Comics and Other Imaginary Tales has obtained an exclusive look in the life of DC Comics co-publisher Dan Didio
7:00 a.m. Wake up, eat breakfast. Pour bowl of cheerios, but decide that you would rather have pancakes. Call Geoff Johns and ask him to stop making his own breakfast and cook you pancakes like your mom used to make.
7: 42 a.m. Talk to wife before you leave about the great romantic evening you have planned for her and how it will redefine their relationship for years to come.
9:15 a.m. Prank call Sean McKeever, pretending to be Joe Quesada offering him the job writing the Amazing Spider-Man.
9:16 a.m. Laugh. Comb Mustache.
10:45 a.m. Read the script for high profile creative team’s innovative reinvention of obscure Silver Age DC character. Talk to editor about the project’s potential to win an Eisner.
11:15 a.m. Talk to Grant Morrison about his latest story arc on Batman, Inc. During his explanation of how Tibetan mysticism is essential to understanding why Batman is fighting glowing space worms, sigh and fondly remember days working on Reboot.
12:31 p.m. Read Scans Daily comments, followed by reassuring call to Greg Land who reminds you that everything's going to be ok and there's nothing wrong with you.
1:20 p.m. Interview with Newsarama about all the great writers working at DC right now, assure them that you’re talking about more writers than just Grant Morrison and Geoff Johns.
1:45 p.m. Conference call with Grant Morrison and Geoff Johns. During call, yell at Peter Tomasi for listening with a cup pressed against the door.
2:00 p.m. Slash Sean McKeever’s Tires.
2:01 p.m. Start writing latest issue of the Outsiders.
2:02 p.m. Finish writing latest issue of the Outsiders.
2:11 p.m. Call high profile creative team doing the innovative reinvention of obscure Silver Age DC character. Ask them to tie the book into latest DC Crossover, Final Crisis 2: Finality.
2:52 p.m. Call Fabian Nicieza, ask if he can take over an innovative reinvention of obscure Silver Age DC character that is suddenly without a creative team.
3:00 p.m. Take car to mechanic, tell him you need your oil changed.
3:03 p.m. Call mechanic. Tell him you have changed your mind and would like your tires rotated instead.
3:06 p.m. Call mechanic. Tell him you have changed your mind and would like a tune up instead.
3:40 p.m. Call mechanic. Tell him he’s fired because you read online that he was complaining about how much you change your mind.

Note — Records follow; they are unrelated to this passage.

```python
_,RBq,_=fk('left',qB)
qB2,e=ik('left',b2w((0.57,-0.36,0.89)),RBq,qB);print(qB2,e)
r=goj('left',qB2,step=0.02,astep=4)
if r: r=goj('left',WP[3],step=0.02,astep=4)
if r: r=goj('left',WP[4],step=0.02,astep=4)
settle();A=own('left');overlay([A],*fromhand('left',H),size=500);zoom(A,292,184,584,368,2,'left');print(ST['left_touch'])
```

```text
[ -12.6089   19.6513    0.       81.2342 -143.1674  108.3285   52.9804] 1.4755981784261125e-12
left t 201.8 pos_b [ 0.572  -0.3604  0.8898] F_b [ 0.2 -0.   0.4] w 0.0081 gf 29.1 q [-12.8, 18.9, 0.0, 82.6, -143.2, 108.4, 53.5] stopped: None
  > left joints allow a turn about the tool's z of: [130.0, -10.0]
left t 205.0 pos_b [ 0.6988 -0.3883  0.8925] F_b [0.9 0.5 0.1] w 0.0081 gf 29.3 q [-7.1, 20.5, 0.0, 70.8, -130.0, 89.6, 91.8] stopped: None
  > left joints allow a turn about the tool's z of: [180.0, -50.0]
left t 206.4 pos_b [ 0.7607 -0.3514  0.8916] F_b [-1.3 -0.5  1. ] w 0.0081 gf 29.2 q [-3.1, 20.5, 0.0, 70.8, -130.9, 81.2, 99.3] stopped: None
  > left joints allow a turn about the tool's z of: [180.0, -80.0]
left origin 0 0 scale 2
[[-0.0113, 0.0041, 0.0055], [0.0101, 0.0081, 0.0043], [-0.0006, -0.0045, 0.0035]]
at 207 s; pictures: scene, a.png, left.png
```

4:00 p.m. Waste time at the office by watching Silence of the Lambs. Suddenly get idea for the next story arc in Teen Titans.
5:00 p.m. Meeting to discuss new takes on DC’s characters. Question: Is there a silver age Black Lightning and can we bring him back? Thought: Can Damage be the new Black Lightning?
6:00 p.m. Go to eat dinner, find out that children have gone over to Mr. Quesada’s house for dinner. Peter Tomasi joins family for dinner instead.
7:00 p.m. Wife asks what happened to the romantic evening they were supposed to have. Explain that you can’t be held responsible for other people’s expectations. Ask Fabian Nicieza to handle this on short notice.
8:00 p.m. Tell wife you want a divorce and how you were reintroduced to your high school girlfriend by Geoff Johns. Tell her how grateful you are to have your “one, true love” back and how you feel reborn. Assure wife that she’ll get a new wardrobe and will still be an important part of your life as your neighbor and we’ll see lots of each other.
10:00 p.m. Totally don’t see her anymore.
* Apologies to Spooky at Dear Mr. Levy
You forgot the time of day he decides to replace a modern age character with the silver age equivalent.
ReplyDeleteI'm disappointed in you.
Like at 5:00 p.m.?
ReplyDeleteToo vague. Going to need it to be more specific next time. Like putting Dick Grayson back into hot pants because its the silver age thing to do.
ReplyDeleteHot pants or hounding Sean McKeever, there is only so much one can do in the day.